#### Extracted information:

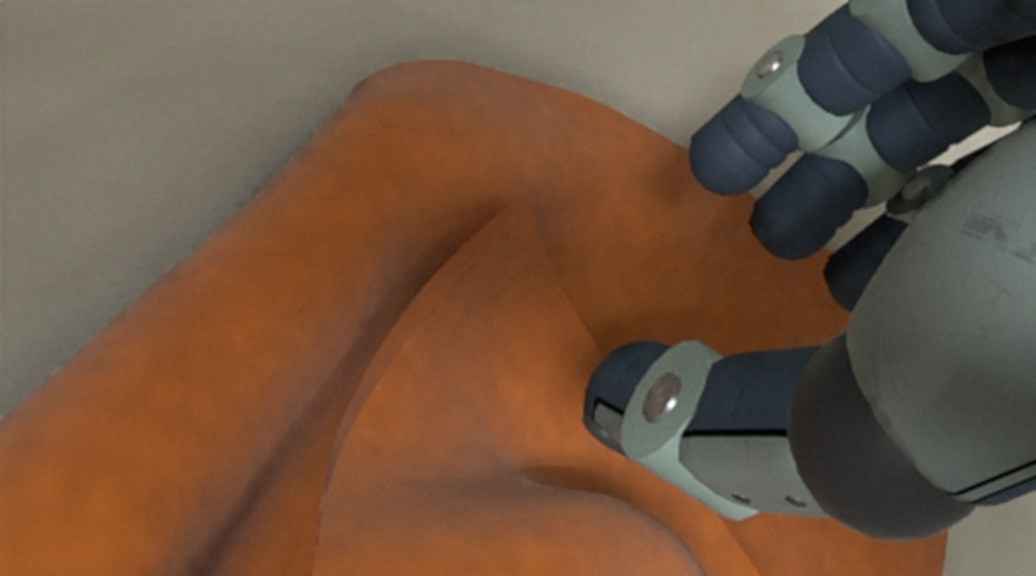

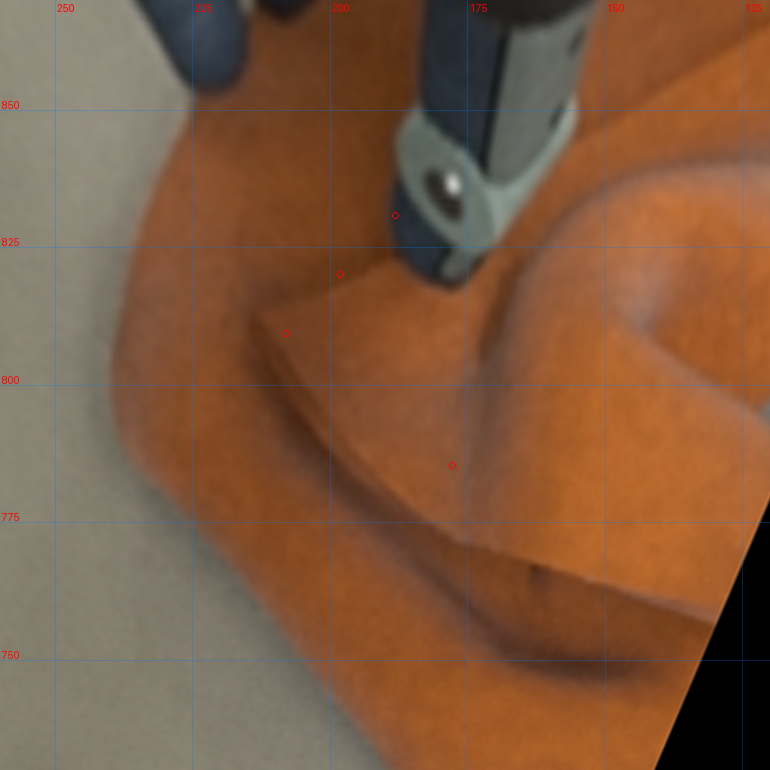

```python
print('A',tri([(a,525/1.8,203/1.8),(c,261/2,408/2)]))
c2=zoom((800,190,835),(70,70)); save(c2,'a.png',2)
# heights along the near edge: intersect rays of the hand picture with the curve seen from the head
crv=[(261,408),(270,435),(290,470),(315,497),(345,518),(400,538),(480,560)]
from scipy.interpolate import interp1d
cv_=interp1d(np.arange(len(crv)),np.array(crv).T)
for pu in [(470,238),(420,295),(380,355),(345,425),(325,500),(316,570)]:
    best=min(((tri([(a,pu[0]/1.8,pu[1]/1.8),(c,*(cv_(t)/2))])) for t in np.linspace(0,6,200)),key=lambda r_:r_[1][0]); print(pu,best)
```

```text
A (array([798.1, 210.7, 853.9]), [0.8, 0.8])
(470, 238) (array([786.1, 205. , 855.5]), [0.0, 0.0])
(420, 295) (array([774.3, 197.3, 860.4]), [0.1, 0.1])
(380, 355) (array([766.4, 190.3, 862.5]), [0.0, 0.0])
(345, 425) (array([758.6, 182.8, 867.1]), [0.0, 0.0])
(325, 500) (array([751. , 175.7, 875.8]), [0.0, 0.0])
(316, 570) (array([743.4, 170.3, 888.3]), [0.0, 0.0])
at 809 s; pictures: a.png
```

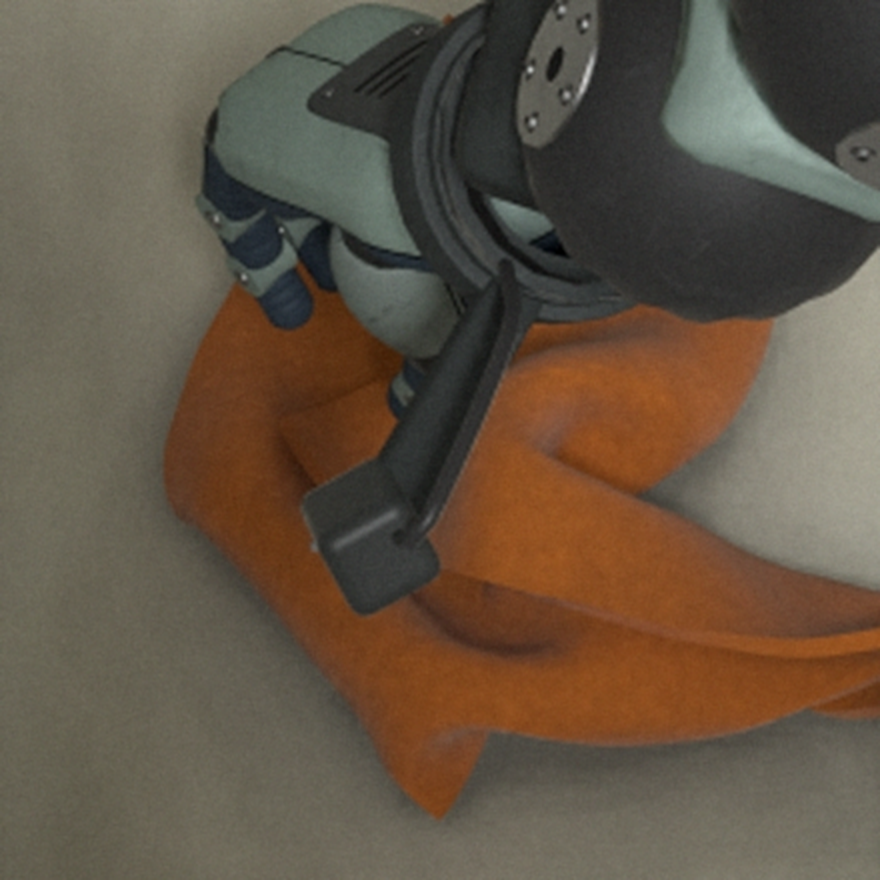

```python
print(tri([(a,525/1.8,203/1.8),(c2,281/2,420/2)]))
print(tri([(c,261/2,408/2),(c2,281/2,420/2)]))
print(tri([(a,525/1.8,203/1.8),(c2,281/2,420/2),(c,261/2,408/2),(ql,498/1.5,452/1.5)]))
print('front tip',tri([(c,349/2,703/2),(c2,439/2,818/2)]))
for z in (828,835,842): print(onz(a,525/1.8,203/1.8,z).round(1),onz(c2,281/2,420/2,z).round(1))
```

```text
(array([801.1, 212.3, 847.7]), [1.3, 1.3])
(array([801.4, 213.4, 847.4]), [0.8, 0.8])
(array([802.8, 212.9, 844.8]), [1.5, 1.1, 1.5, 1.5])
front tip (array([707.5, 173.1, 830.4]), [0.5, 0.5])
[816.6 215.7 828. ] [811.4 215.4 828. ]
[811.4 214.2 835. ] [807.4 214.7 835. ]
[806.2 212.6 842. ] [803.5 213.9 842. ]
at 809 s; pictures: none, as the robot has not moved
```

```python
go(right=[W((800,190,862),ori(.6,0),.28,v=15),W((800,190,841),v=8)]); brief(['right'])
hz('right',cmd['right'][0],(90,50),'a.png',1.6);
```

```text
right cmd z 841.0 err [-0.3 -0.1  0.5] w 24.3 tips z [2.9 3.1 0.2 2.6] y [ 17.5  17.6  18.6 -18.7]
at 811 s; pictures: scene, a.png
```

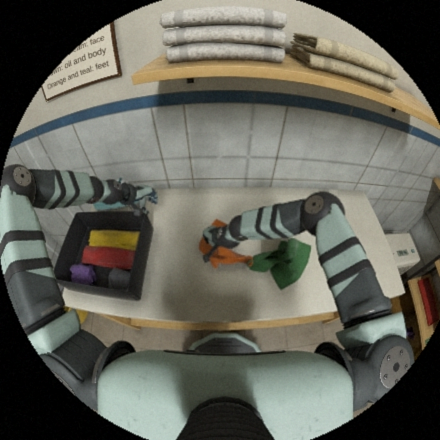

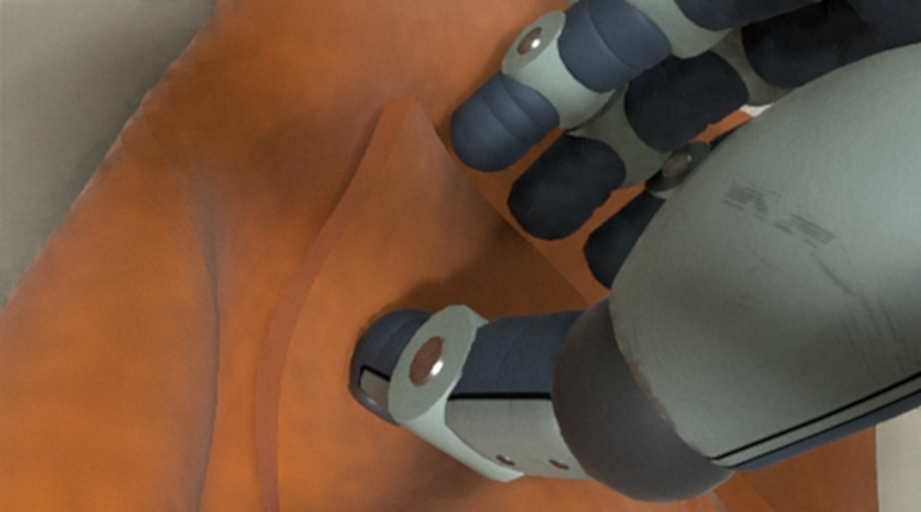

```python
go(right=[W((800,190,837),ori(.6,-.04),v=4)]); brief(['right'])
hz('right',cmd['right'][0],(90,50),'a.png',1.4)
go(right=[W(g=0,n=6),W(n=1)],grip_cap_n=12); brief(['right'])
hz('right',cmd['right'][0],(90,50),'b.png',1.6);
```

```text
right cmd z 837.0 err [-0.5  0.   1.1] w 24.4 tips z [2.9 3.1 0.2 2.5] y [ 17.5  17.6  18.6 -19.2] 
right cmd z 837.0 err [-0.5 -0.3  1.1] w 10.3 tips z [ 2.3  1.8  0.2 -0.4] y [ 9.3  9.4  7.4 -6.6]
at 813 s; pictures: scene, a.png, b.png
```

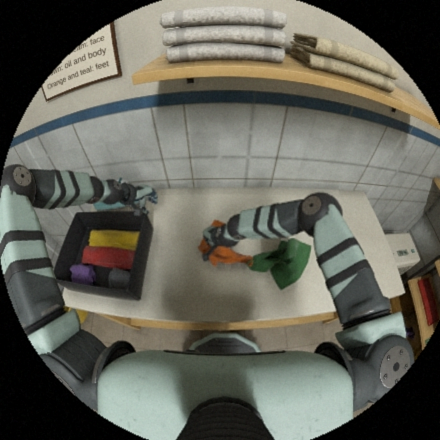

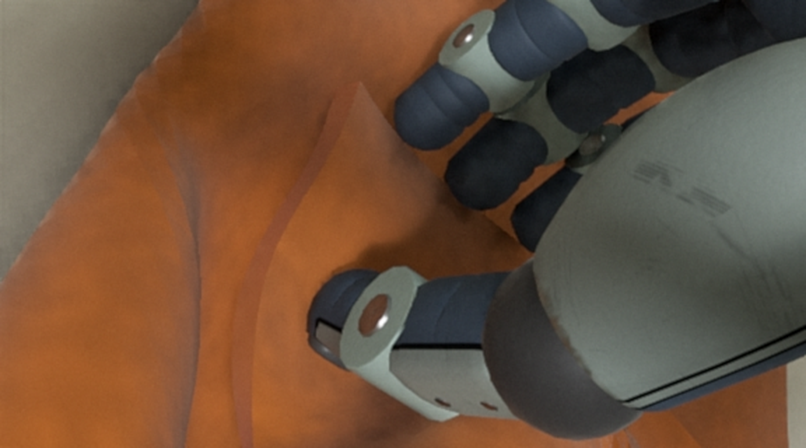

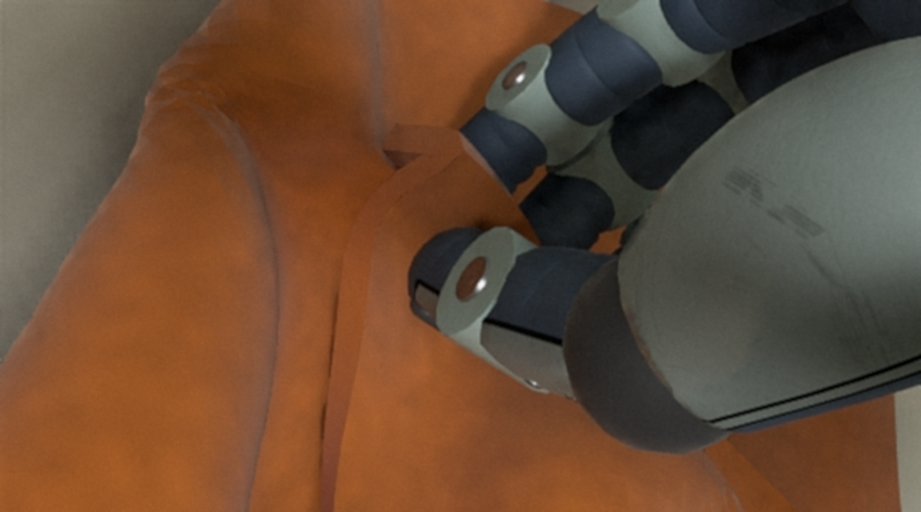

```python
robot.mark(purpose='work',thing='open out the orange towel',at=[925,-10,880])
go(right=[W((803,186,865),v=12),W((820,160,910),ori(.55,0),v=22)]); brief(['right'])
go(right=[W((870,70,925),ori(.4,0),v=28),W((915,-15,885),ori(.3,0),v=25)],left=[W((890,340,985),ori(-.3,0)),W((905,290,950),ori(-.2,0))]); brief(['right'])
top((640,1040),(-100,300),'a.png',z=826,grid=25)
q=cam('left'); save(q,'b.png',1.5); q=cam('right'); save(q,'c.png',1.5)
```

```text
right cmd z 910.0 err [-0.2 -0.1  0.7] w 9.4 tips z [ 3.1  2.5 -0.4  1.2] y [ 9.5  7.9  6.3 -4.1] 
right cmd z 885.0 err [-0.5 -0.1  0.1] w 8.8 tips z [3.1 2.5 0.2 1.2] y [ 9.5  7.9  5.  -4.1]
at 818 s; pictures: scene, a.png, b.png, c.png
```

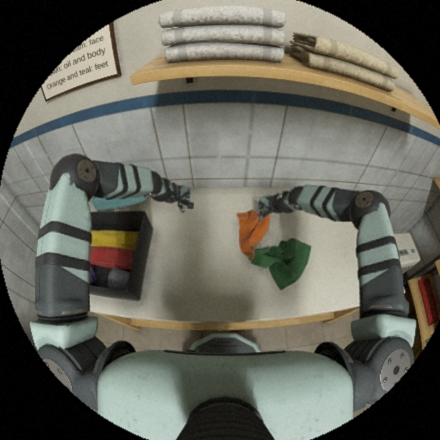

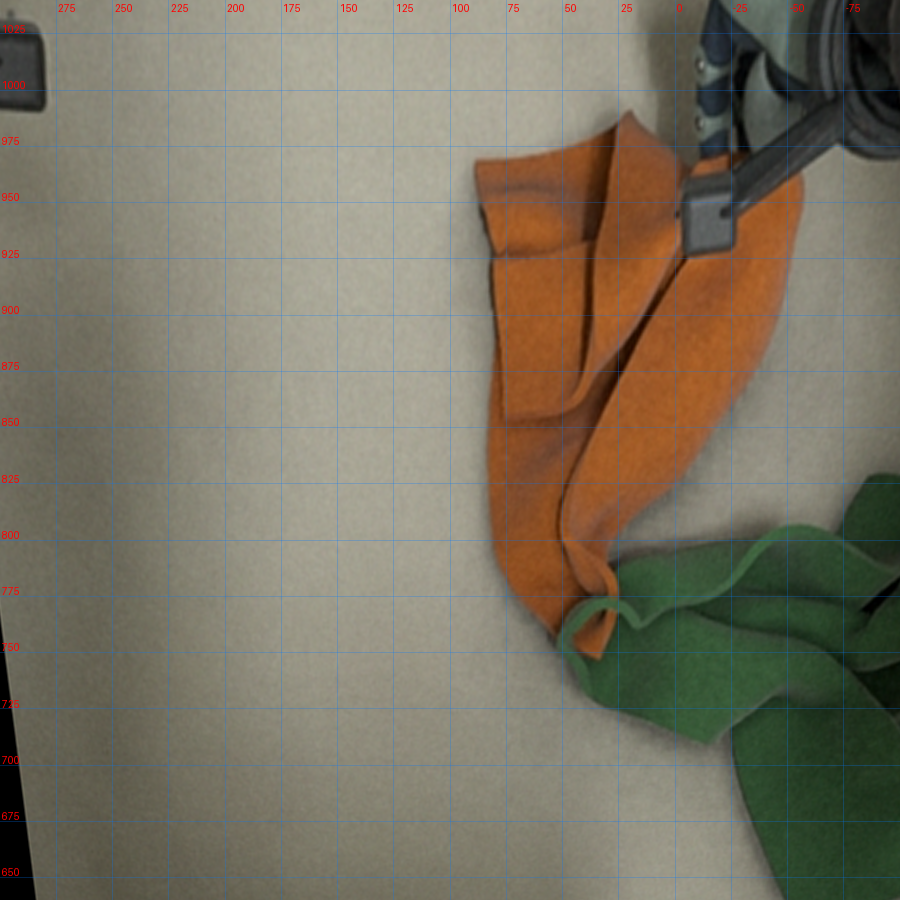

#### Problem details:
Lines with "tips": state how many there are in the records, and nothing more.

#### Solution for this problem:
5